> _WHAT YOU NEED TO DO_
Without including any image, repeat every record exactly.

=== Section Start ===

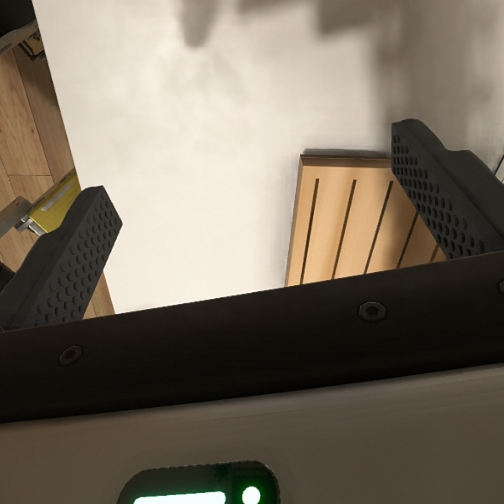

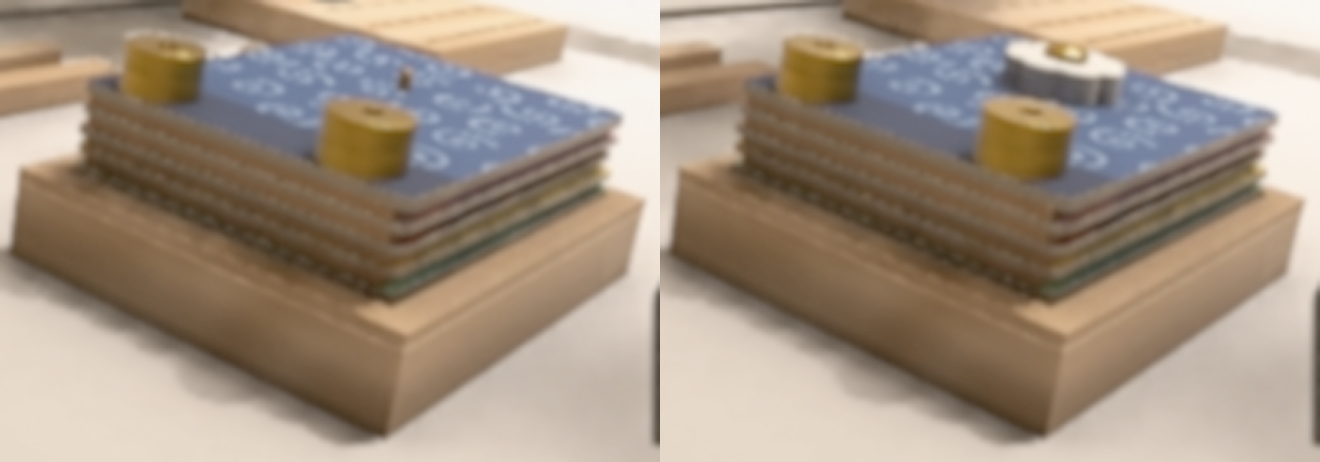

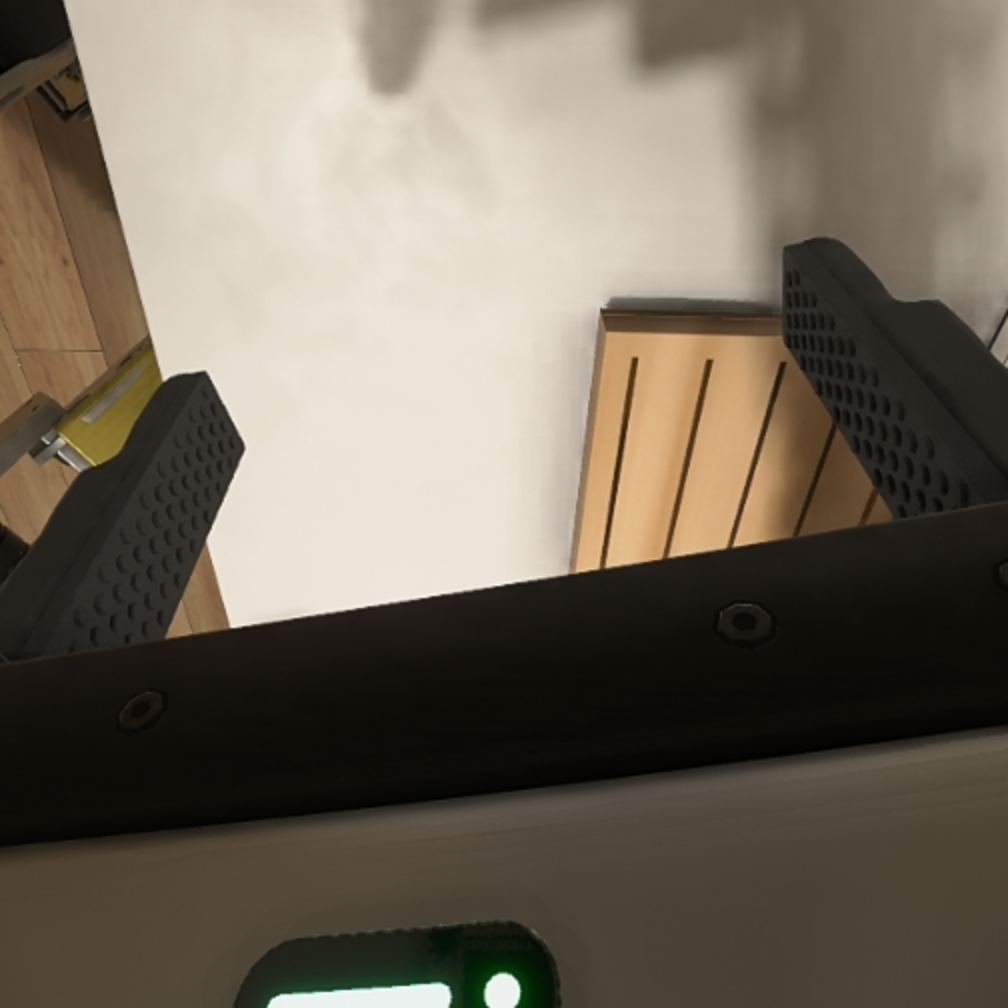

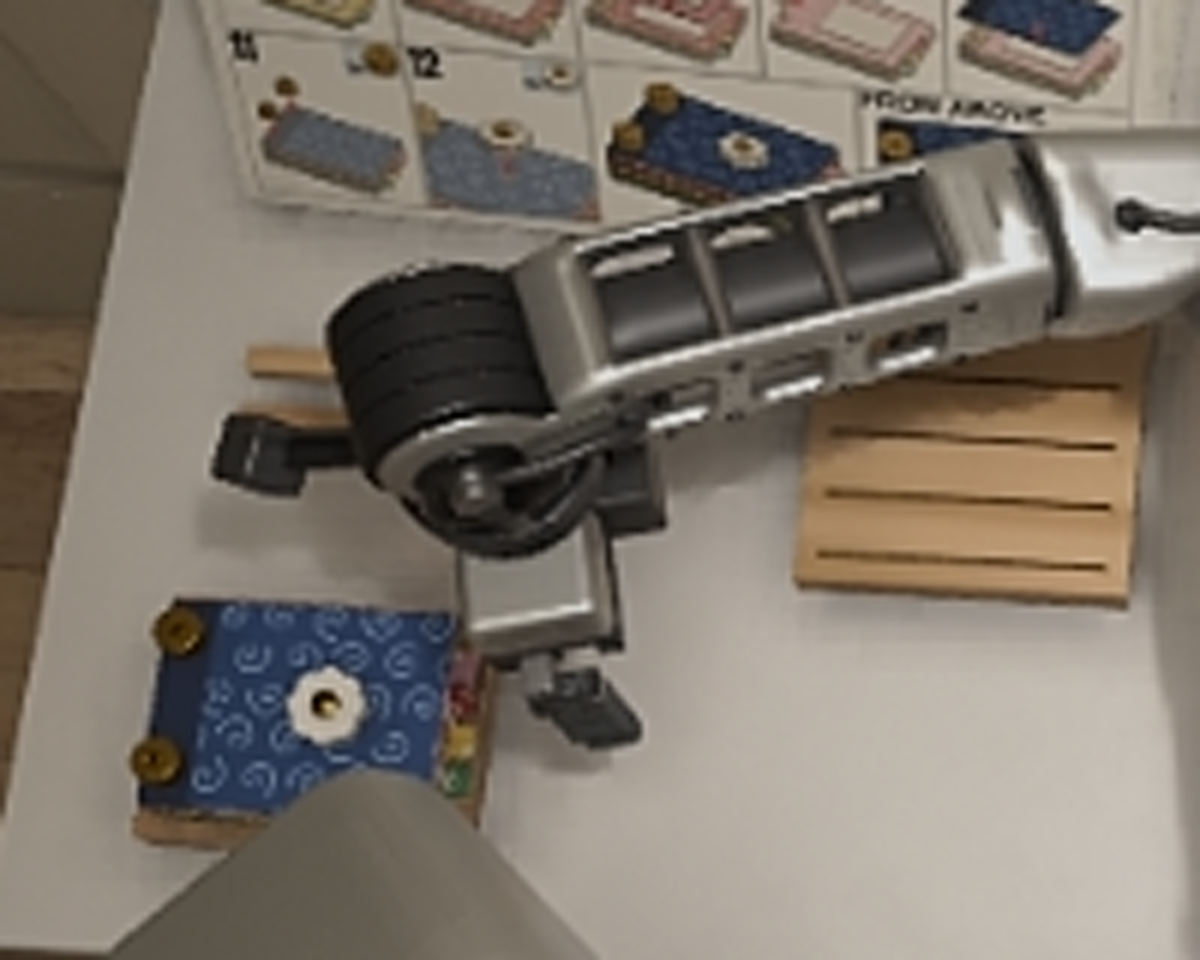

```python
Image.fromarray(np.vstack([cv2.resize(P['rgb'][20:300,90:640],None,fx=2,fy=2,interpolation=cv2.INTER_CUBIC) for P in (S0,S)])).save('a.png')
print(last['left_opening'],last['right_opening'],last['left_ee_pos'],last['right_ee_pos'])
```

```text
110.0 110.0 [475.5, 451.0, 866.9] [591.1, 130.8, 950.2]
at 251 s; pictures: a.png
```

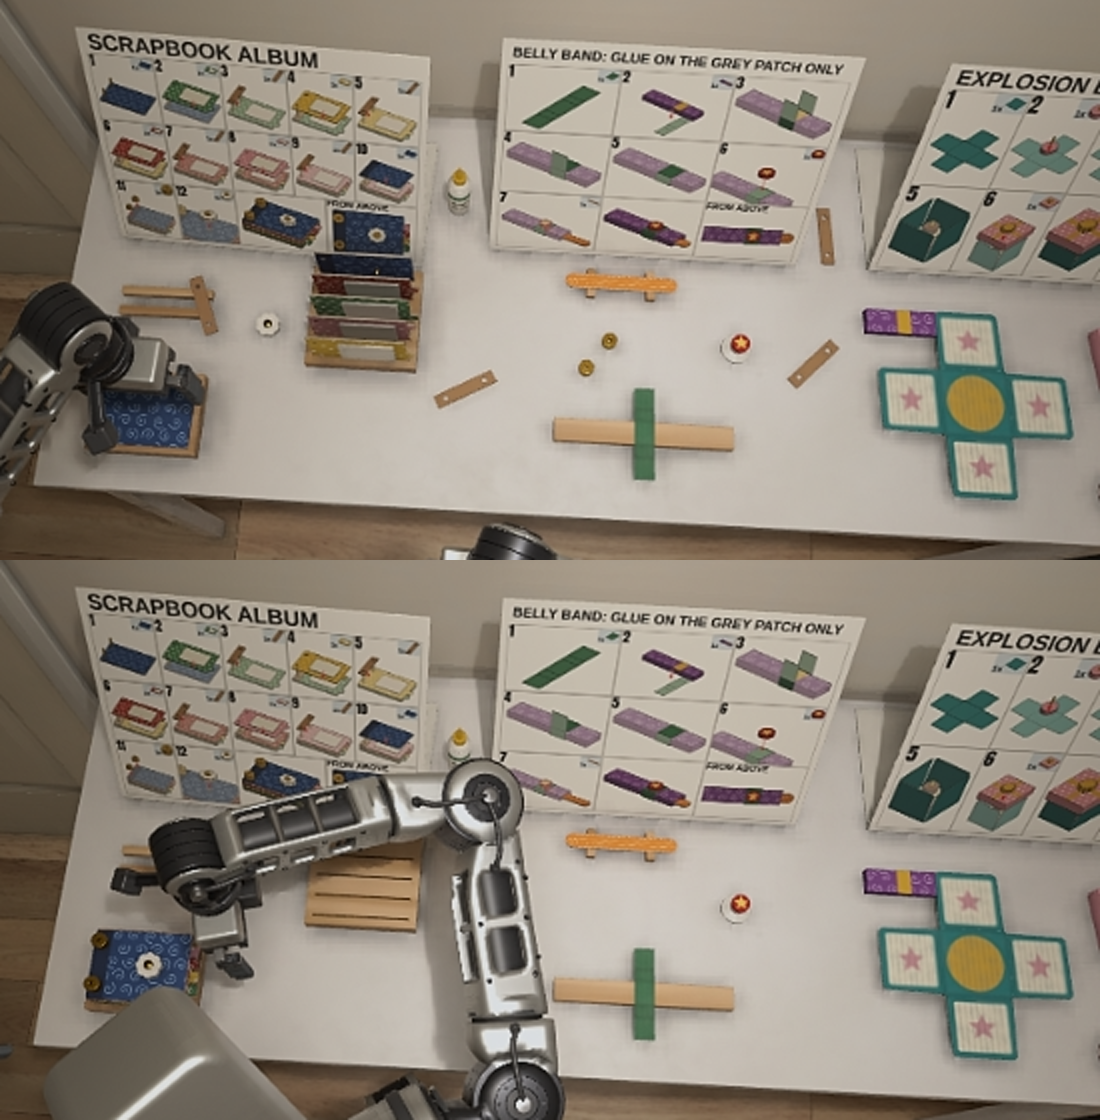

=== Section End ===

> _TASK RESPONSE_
```python
Image.fromarray(np.vstack([cv2.resize(P['rgb'][20:300,90:640],None,fx=2,fy=2,interpolation=cv2.INTER_CUBIC) for P in (S0,S)])).save('a.png')
print(last['left_opening'],last['right_opening'],last['left_ee_pos'],last['right_ee_pos'])
```

```text
110.0 110.0 [475.5, 451.0, 866.9] [591.1, 130.8, 950.2]
at 251 s; pictures: a.png
```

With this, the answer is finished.